Empero, porque Dios en Jesucristo se da a los humanos y hasta se hace objeto de la acción humana, y porque lo mismo sucede —aunque de un modo derivado— en las Escrituras y los sacramentos, es posible pronunciar juicio acerca de la validez de uno u otro dogma —aunque recordando siempre que tal juicio es nuestro, y no de Dios. Es en las Escrituras —el «fundamento de los apóstoles y profetas»— que tenemos la medida que ha de servirnos para juzgar los dogmas.
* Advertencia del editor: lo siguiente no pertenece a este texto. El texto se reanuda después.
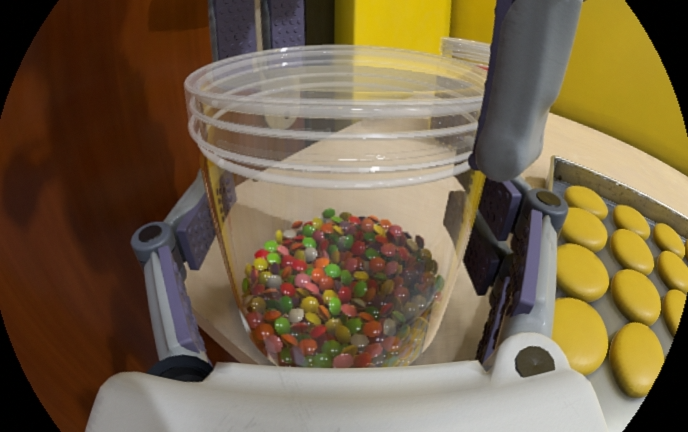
Todo dogma que no se ajuste al mensaje escriturario, ha de ser desechado «como mal pámpano»; y todo dogma que proclame ese mensaje ha de ser explicado, estudiado y clarificado «para que lleve más fruto».
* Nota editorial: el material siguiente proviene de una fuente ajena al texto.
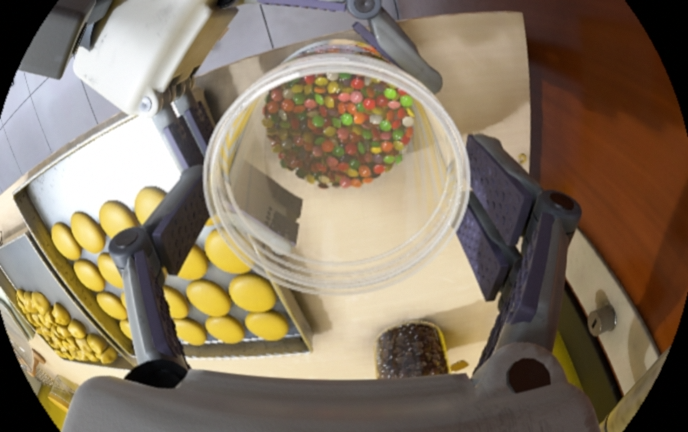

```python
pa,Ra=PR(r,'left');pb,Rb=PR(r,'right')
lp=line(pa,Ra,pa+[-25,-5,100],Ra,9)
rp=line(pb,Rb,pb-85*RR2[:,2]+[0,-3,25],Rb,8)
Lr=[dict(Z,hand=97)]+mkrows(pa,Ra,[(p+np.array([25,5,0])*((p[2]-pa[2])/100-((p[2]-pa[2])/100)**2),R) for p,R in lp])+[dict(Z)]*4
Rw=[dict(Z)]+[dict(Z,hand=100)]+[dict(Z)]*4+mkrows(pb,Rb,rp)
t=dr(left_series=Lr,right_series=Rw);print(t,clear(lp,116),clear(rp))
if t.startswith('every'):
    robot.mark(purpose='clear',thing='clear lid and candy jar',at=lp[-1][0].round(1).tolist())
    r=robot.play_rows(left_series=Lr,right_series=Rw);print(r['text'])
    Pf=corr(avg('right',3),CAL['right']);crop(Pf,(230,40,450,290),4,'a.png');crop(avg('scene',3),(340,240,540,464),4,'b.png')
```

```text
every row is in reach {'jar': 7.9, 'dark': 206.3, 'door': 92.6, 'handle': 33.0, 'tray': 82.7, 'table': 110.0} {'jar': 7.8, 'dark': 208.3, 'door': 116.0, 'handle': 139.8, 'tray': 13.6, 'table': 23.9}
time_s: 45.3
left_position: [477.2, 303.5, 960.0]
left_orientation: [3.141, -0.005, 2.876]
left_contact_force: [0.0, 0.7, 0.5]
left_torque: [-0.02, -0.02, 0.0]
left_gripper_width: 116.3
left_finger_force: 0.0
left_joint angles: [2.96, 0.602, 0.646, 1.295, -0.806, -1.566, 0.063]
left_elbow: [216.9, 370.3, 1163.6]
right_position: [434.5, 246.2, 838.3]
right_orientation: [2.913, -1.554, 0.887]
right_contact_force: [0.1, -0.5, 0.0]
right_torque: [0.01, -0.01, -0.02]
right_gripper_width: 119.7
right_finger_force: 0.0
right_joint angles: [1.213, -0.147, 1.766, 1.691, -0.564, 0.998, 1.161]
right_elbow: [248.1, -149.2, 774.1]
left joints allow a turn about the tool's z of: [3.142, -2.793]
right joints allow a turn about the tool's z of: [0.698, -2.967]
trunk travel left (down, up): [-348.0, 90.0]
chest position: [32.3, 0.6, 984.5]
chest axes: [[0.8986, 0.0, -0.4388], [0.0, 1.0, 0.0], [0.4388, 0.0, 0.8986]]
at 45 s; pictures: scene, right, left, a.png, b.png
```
Por otra parte, los dogmas no surgen por generación espontánea, ni tampoco son enviados directamente de los cielos, haciendo abstracción de toda condición humana. Los dogmas forman parte del pensamiento cristiano, del cual surgen y al cual sirven más tarde de punto de partida. Los dogmas se forjan a través de largos años de reflexión teológica, de costumbres establecidas en la adoración o en la religiosidad, de oposición a doctrinas que parecen atacar el centro mismo de la religión de la época, y hasta de intrigas políticas. Además, nunca ha habido un acuerdo unánime entre los cristianos acerca de cómo y cuándo una doctrina cualquiera viene a ser dogma. A esto se debe nuestra decisión de escribir una «Historia del pensamiento cristiano» más bien que una «Historia de los dogmas» que se vería ante la alternativa poco deseable de tener que escoger entre narrar el desarrollo de los dogmas haciendo abstracción del contexto en que se formaron y dejar de ser una historia de los dogmas para volverse historia del pensamiento cristiano.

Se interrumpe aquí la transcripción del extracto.